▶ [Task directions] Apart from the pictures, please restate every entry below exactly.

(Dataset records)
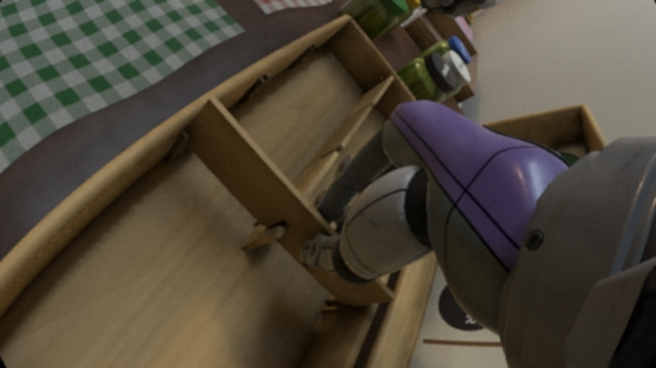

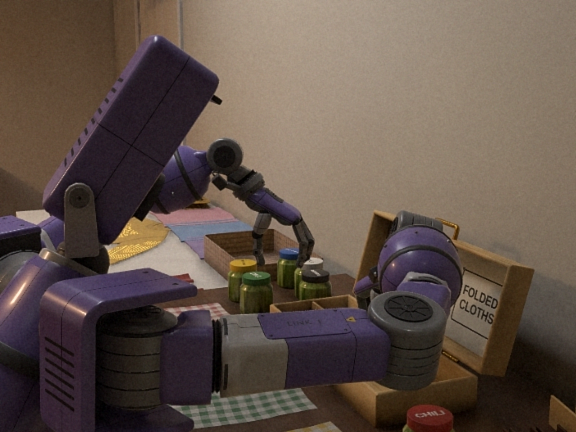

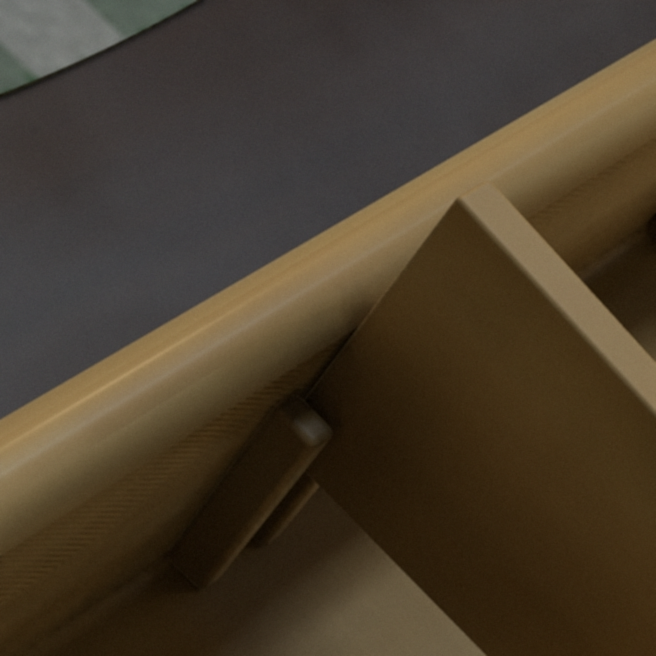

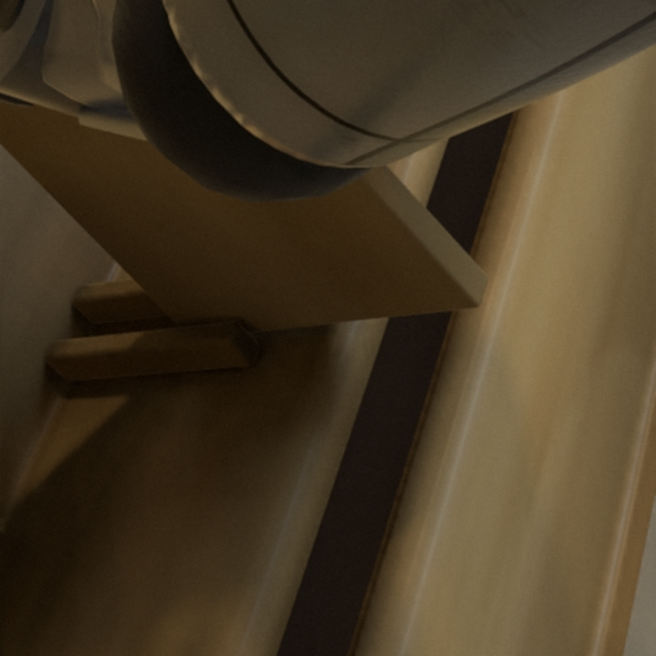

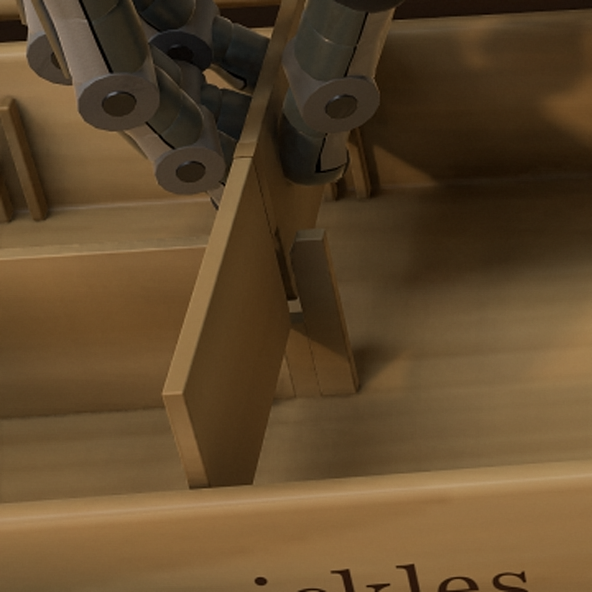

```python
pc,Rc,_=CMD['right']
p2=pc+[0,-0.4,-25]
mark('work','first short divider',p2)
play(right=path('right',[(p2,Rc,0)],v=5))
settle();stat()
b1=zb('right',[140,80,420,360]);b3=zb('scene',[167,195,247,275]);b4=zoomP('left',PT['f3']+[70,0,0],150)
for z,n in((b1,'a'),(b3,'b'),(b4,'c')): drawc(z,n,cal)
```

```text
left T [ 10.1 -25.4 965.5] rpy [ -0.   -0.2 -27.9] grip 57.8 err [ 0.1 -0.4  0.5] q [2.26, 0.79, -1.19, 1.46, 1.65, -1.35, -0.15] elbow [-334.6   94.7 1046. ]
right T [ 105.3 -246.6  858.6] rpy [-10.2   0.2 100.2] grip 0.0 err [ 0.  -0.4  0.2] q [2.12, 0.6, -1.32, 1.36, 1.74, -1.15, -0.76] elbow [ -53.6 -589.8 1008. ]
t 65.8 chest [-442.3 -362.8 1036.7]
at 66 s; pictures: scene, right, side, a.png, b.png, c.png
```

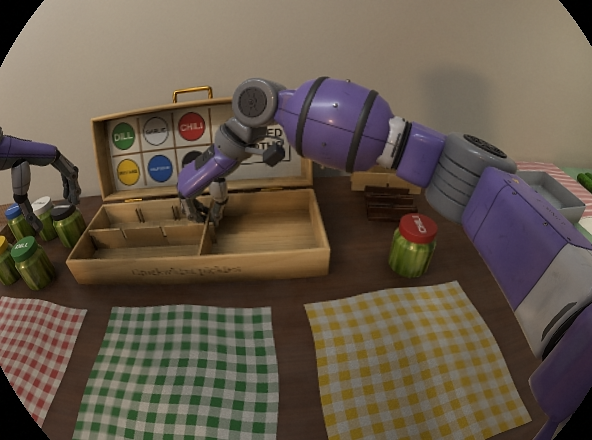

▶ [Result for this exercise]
```python
pc,Rc,_=CMD['right']
p2=pc+[0,-0.4,-25]
mark('work','first short divider',p2)
play(right=path('right',[(p2,Rc,0)],v=5))
settle();stat()
b1=zb('right',[140,80,420,360]);b3=zb('scene',[167,195,247,275]);b4=zoomP('left',PT['f3']+[70,0,0],150)
for z,n in((b1,'a'),(b3,'b'),(b4,'c')): drawc(z,n,cal)
```

```text
left T [ 10.1 -25.4 965.5] rpy [ -0.   -0.2 -27.9] grip 57.8 err [ 0.1 -0.4  0.5] q [2.26, 0.79, -1.19, 1.46, 1.65, -1.35, -0.15] elbow [-334.6   94.7 1046. ]
right T [ 105.3 -246.6  858.6] rpy [-10.2   0.2 100.2] grip 0.0 err [ 0.  -0.4  0.2] q [2.12, 0.6, -1.32, 1.36, 1.74, -1.15, -0.76] elbow [ -53.6 -589.8 1008. ]
t 65.8 chest [-442.3 -362.8 1036.7]
at 66 s; pictures: scene, right, side, a.png, b.png, c.png
```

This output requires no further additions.